Here’s the abstract of the just-published final version, in the May 2023 issue of the Journal of Political Economy, of Phil Magness’s and Michael Makovi’s excellent paper “The Mainstreaming of Marx: Measuring the Effect of the Russian Revolution on Karl Marx’s Influence”:

Karl Marx’s high academic stature outside of economics diverges sharply from his peripheral influence within the discipline, particularly after nineteenth-century developments rendered the labor theory of value obsolete. We hypothesize that the 1917 Russian Revolution is responsible for elevating Marx into the academic mainstream. Using the synthetic control method, we construct a counterfactual for Marx’s citation patterns in Google Ngram data. This allows us to predict how often Marx would have been cited if the Russian Revolution had not happened. We find a significant treatment effect, meaning that Marx’s academic stature today owes a substantial debt to political happenstance.

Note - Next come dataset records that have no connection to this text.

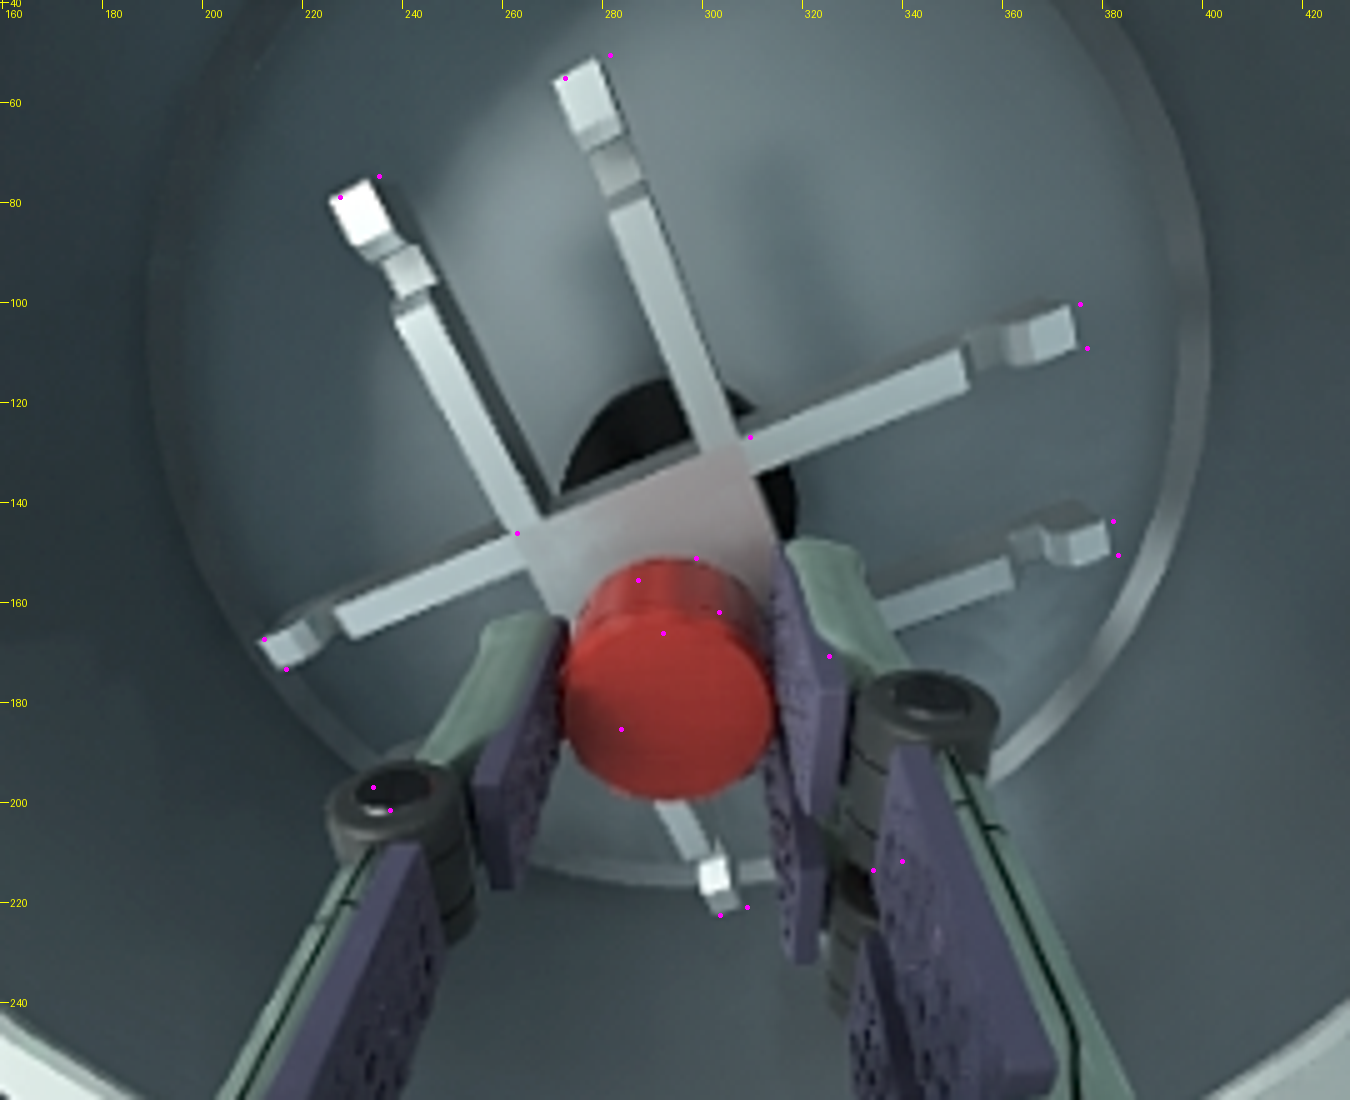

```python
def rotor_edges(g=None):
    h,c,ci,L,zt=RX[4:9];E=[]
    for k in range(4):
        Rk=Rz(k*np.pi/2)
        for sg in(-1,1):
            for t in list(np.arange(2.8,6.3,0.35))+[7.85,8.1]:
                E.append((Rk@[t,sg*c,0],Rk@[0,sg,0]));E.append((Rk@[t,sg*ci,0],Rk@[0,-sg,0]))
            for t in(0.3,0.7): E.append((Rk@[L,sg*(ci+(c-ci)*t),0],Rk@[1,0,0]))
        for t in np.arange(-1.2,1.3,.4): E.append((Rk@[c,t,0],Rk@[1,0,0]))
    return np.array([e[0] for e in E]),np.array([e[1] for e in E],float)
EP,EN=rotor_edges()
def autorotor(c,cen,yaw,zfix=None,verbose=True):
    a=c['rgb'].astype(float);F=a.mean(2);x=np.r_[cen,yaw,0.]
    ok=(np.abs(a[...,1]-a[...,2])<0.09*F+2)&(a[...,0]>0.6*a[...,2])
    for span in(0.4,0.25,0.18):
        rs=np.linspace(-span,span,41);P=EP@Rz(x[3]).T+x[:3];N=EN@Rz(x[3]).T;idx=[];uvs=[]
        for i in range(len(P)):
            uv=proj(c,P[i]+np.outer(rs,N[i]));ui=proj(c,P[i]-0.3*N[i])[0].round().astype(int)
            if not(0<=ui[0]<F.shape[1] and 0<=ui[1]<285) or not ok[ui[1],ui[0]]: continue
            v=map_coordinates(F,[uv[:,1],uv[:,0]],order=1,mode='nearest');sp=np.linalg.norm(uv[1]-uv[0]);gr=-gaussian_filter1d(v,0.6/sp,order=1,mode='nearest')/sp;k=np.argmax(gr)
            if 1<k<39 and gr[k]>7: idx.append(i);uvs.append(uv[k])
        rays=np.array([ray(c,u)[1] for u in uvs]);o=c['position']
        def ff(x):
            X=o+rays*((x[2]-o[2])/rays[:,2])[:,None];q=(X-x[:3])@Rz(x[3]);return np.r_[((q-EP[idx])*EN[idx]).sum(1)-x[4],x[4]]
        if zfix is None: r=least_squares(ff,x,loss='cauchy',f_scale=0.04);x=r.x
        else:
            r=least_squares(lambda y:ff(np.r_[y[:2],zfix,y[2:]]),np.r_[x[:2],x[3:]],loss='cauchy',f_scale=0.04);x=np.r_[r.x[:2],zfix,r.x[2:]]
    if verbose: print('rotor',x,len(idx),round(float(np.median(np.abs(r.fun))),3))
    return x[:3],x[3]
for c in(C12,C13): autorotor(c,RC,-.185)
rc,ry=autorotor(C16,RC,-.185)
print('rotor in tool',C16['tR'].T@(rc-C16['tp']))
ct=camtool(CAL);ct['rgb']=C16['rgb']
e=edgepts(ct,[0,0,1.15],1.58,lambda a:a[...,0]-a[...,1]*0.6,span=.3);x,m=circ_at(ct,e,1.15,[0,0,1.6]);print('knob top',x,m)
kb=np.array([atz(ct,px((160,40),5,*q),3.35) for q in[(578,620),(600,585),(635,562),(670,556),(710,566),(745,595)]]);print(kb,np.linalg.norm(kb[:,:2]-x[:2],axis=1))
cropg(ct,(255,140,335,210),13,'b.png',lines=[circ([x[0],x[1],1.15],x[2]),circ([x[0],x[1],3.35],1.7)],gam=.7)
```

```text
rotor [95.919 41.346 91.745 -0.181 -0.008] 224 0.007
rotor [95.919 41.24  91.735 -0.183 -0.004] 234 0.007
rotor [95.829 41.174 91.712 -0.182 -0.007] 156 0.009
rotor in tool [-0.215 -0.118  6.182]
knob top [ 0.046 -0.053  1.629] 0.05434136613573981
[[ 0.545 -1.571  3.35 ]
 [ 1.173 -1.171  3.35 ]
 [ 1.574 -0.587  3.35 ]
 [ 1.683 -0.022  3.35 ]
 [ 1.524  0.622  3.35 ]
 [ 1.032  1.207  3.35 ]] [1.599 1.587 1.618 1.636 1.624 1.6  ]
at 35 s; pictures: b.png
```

From my former Mercatus Center colleague Bob Graboyes comes insight about “gigs, jobs and smart machines.”

Jay Bhattacharya tweets:

Global public health moved resources from vaccinating kids against measles — a disease very deadly for them to instead address covid, which is much less deadly for kids than measles.

Predictably: “COVID-19 pandemic-related disruptions have delayed the introduction of the second dose of the measles vaccine in many countries.” Next pandemic, kids’ interests need to be better represented.